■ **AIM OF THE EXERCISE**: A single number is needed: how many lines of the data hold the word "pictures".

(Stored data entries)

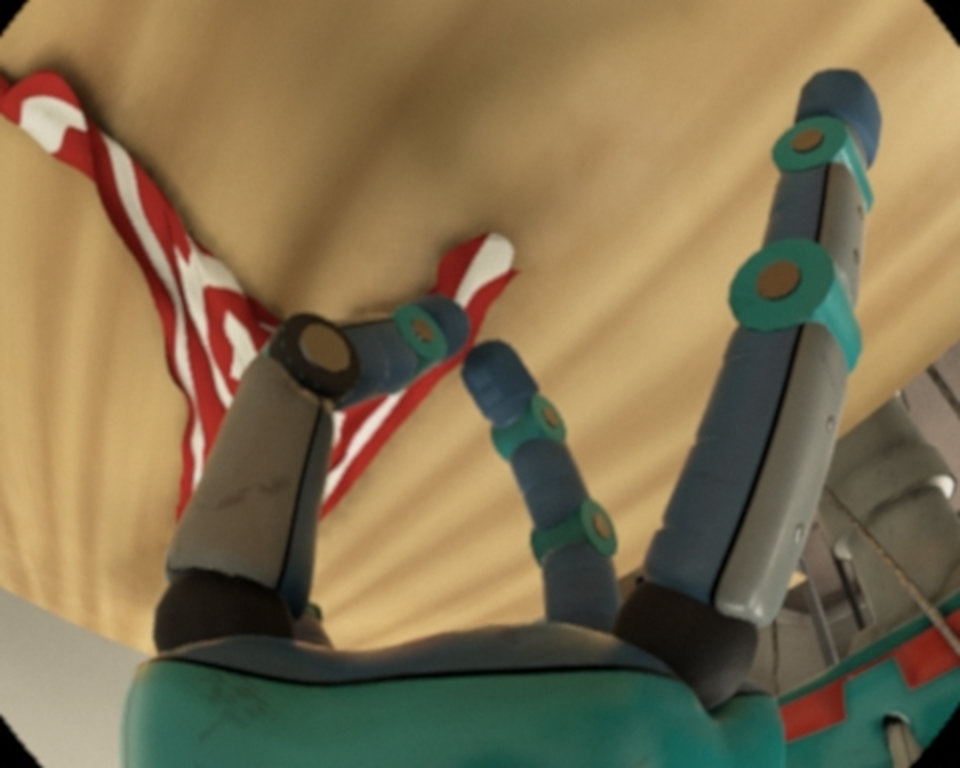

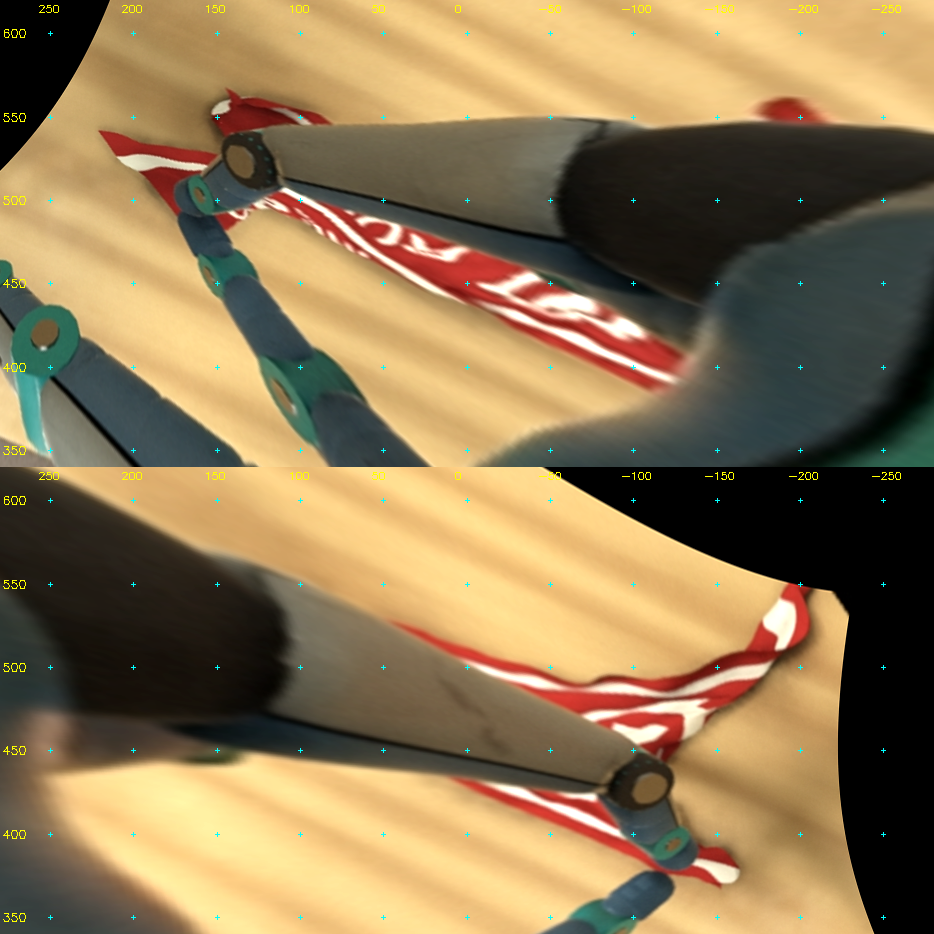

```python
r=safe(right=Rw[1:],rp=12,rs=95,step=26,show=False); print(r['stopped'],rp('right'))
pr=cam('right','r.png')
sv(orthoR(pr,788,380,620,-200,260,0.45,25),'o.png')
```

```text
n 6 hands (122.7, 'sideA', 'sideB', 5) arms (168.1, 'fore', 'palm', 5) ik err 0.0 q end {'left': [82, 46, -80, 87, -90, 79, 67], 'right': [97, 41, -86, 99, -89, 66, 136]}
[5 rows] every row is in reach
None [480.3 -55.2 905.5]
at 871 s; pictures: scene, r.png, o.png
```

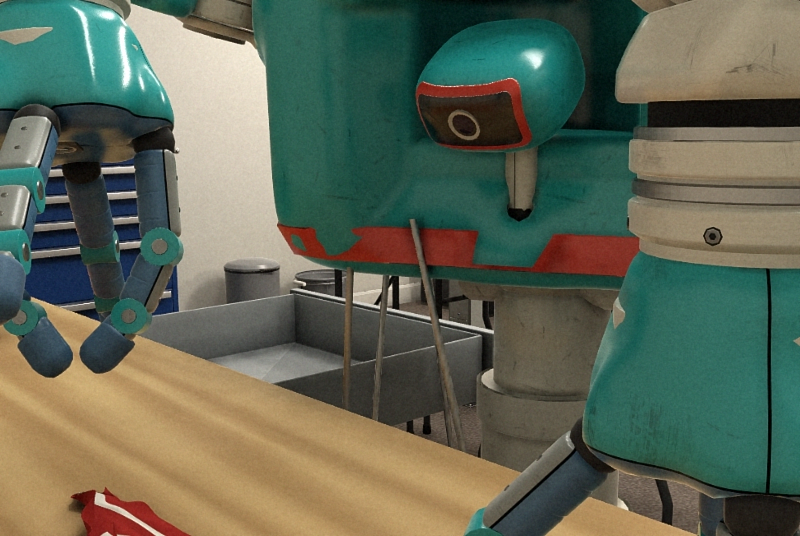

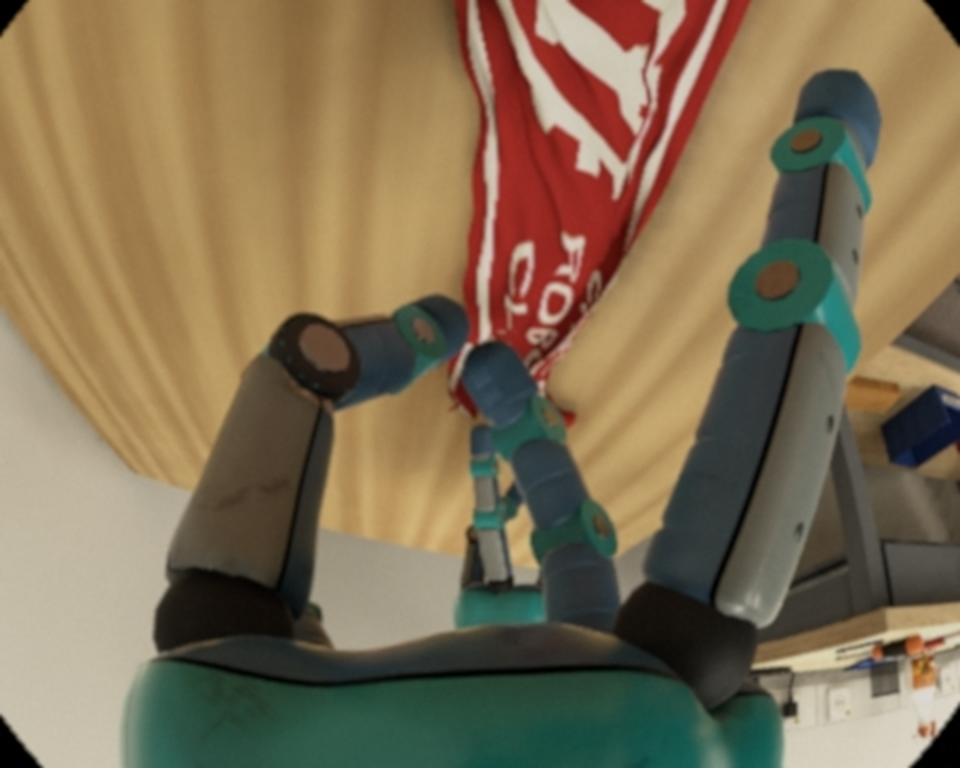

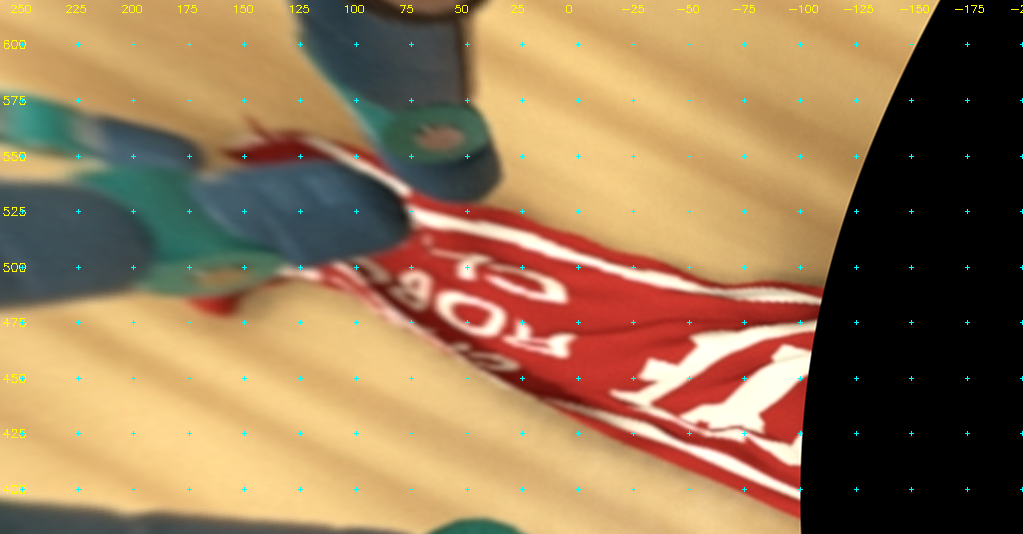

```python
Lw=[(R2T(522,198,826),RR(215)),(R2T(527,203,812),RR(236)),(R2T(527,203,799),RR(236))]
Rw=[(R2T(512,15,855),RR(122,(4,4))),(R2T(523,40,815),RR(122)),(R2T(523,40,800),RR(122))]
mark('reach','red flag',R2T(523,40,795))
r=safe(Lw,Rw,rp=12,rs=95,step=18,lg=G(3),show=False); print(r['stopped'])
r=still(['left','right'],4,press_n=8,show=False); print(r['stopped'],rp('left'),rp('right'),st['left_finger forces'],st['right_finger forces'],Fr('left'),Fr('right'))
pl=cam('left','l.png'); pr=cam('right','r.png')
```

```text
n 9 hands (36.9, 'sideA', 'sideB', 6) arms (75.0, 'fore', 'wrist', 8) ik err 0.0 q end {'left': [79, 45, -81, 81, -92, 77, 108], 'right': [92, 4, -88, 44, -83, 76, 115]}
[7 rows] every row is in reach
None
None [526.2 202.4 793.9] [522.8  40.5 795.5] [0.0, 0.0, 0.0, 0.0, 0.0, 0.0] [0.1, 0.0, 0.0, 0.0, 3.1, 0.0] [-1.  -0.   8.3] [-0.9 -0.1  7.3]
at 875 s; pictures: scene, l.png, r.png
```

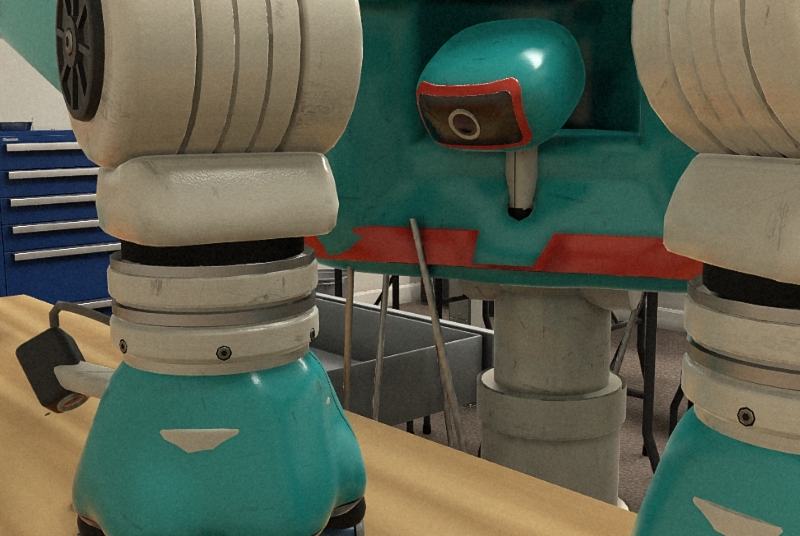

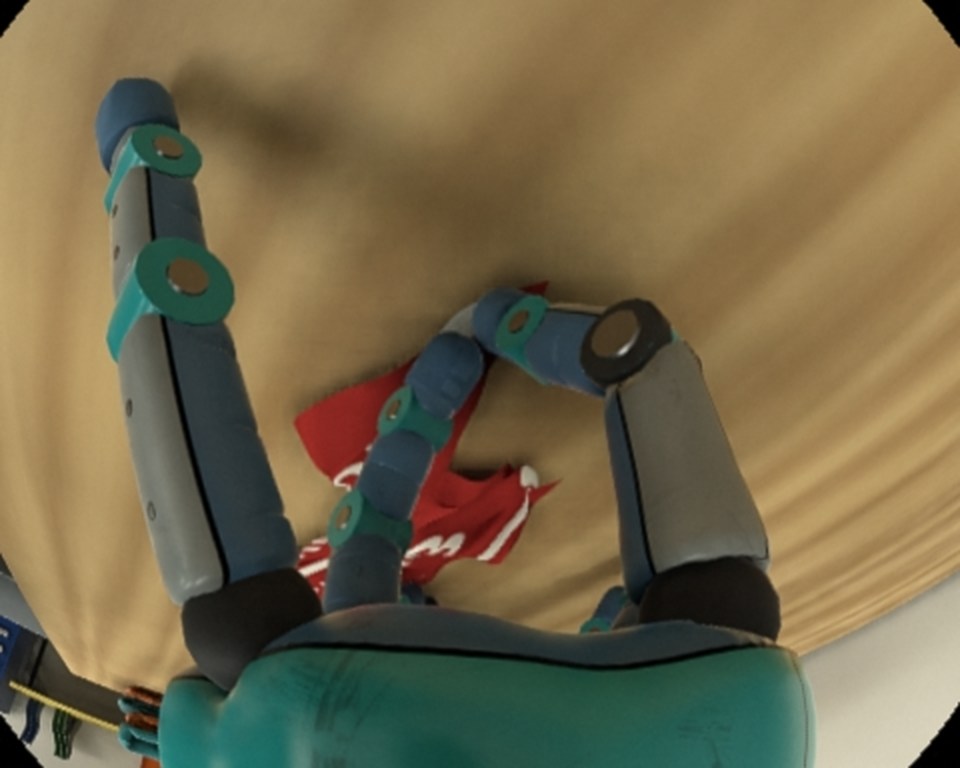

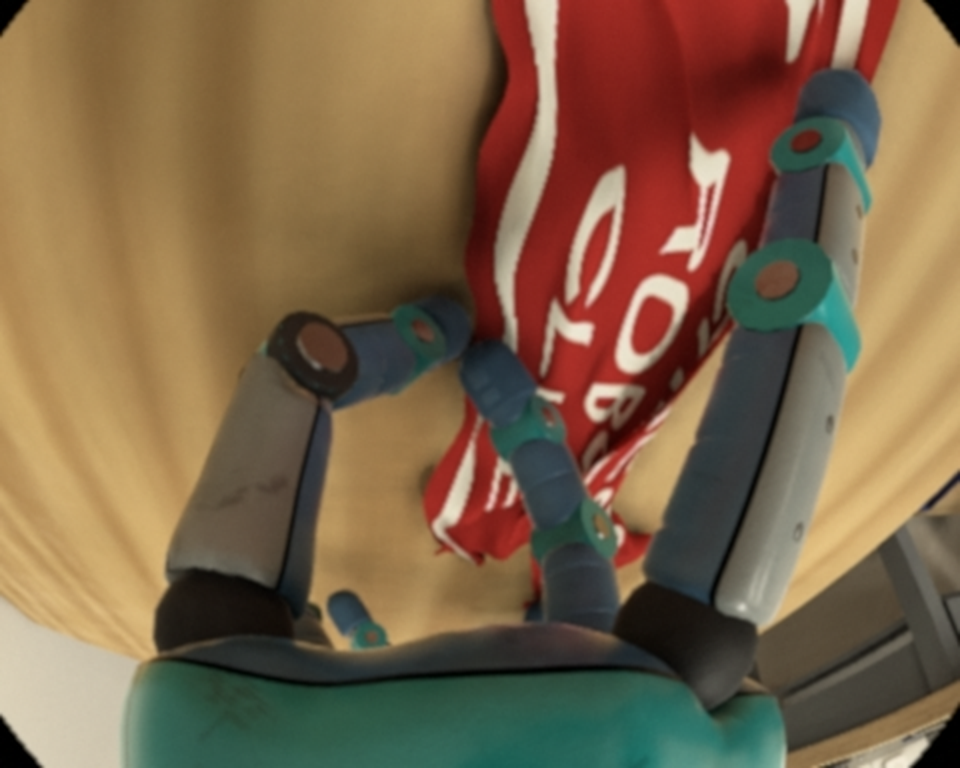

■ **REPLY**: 2